Intestinal endometriosis can show variable CT findings depending on the size and penetrating depth of the endometrial implant, the amount of the bleeding of ectopic endometrial tissue, and the degree of surrounding inflammatory and fibrotic responses (267). Small and superficial endometrial nodules cannot readily be detected on CT scans. Large and deep infiltrating endometriosis can be demonstrated as an extrinsic nodular mass with enhancement, contiguous with or penetrating the thickened colonic wall (2). Intestinal endometriosis usually presents as a subepithelial mass or bowel wall thickening with stricture, because the endometrial tissue implants on the antimesenteric edge of the bowel, and it primarily involves the proper muscle, the subserosa or mesentery. Ectopic endometrial tissue may lead to smooth muscle hypertrophy and fibrosis in the proper muscle and it presents as a mural mass or thickening on CT. In the subserosa or mesentery, endometrial tissue may cause acute and chronic inflammation, fibrosis, and adhesion, representing pericolic inflammatory changes and adhesion on CT (4).

In our case, the densely adhered soft tissue mass with focal hemorrhage in the gross specimen demonstrated concentric hypertrophied muscle with embedded endometrial tissues on microscopic examination. Additionally, the endometrial tissue and surrounding muscle hypertrophy appeared as a hypodense exophytic nodule adjacent to the colon wall on CT, which was mistaken as a diverticular abscess. It may also mimic a subepithelial tumor of the colon such as leiomyoma or gastrointestinal stromal tumor, but pericolic fat infiltration and fascial thickening are rarely seen in these subepithelial tumors.
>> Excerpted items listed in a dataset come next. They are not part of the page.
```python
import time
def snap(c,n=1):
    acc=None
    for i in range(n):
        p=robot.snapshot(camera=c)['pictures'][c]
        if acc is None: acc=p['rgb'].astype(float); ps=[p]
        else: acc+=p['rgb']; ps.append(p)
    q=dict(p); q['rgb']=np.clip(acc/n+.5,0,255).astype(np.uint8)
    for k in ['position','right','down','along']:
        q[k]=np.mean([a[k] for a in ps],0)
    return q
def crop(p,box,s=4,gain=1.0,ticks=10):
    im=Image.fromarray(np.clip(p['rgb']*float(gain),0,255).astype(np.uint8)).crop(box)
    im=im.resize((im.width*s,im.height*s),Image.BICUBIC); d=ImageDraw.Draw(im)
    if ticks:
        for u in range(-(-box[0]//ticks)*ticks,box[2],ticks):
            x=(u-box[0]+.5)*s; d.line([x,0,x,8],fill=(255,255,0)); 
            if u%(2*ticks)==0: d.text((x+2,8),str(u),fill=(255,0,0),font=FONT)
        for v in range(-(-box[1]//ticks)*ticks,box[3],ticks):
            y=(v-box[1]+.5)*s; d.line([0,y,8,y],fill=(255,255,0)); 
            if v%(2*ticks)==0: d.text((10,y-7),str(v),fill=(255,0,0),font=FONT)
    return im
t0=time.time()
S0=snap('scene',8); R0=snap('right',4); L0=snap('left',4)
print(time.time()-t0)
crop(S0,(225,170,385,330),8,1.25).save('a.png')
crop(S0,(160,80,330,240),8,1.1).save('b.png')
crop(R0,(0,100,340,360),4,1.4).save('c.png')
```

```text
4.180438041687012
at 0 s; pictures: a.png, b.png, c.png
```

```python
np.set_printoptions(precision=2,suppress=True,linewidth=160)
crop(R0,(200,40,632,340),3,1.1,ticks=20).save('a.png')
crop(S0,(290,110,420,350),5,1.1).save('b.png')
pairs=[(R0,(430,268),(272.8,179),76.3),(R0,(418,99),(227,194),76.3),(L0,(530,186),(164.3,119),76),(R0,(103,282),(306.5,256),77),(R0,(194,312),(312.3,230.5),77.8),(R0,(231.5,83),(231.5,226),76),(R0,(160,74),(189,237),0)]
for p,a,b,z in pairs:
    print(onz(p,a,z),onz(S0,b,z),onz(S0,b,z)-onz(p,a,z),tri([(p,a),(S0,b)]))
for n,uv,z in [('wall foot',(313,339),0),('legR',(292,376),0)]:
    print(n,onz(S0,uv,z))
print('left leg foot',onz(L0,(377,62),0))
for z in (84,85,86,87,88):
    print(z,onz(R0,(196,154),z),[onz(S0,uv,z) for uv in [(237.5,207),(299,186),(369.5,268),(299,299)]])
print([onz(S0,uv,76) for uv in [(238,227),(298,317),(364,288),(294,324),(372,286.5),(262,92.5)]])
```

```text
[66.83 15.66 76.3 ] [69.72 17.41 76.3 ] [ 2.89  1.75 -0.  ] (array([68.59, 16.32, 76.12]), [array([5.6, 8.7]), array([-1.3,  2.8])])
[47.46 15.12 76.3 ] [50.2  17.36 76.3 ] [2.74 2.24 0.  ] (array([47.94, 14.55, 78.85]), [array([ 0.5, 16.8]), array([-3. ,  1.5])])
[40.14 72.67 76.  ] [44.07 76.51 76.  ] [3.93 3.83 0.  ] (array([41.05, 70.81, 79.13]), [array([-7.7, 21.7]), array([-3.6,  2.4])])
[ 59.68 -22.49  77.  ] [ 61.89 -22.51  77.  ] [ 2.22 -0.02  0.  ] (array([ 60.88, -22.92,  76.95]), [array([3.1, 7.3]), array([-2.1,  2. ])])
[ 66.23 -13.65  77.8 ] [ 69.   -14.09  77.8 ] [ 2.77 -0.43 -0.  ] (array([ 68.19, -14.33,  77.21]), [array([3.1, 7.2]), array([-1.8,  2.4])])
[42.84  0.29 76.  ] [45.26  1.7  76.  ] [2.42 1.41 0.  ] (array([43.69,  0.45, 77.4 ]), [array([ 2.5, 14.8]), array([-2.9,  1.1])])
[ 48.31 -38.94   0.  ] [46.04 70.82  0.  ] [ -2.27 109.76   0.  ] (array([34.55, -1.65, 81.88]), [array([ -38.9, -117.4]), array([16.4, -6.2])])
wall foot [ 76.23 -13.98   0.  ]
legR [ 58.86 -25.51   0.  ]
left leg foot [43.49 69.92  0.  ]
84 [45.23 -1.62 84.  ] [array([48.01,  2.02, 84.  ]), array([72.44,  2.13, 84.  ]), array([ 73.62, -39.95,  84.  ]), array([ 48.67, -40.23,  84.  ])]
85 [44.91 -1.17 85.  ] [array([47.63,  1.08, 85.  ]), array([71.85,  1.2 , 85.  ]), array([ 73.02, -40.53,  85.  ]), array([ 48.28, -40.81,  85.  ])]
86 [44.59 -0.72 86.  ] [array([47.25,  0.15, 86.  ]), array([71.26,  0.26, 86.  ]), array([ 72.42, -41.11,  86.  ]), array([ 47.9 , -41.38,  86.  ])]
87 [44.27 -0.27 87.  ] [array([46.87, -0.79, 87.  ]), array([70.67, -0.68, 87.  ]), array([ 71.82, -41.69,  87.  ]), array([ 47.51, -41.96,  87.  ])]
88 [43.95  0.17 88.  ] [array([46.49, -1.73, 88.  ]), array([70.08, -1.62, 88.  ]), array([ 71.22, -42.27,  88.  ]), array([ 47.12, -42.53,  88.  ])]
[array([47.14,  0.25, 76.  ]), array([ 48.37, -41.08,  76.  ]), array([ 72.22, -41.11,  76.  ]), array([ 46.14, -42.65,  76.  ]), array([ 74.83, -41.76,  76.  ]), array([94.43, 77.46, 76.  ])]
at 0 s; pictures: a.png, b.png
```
In conclusion, intestinal endometriosis frequently involves the rectosigmoid colon and ileocecal area, located in the pelvic cavity. However, endometriosis of the descending colon is very rare. There have been several reports describing the CT findings of intestinal endometriosis; however, descending colonic endometriosis and its CT findings have not been reported before. We present the first report of endometriosis of the descending colon that was misdiagnosed as acute diverticulitis with a small abscess on preoperative multidetector CT. Despite its rarity, radiologists should consider intestinal endometriosis in the differential diagnosis when a reproductive-aged woman presents with chronic abdominal pain and CT findings such as bowel wall thickening with an exophytic nodule and an adjacent inflammatory or fibrotic change.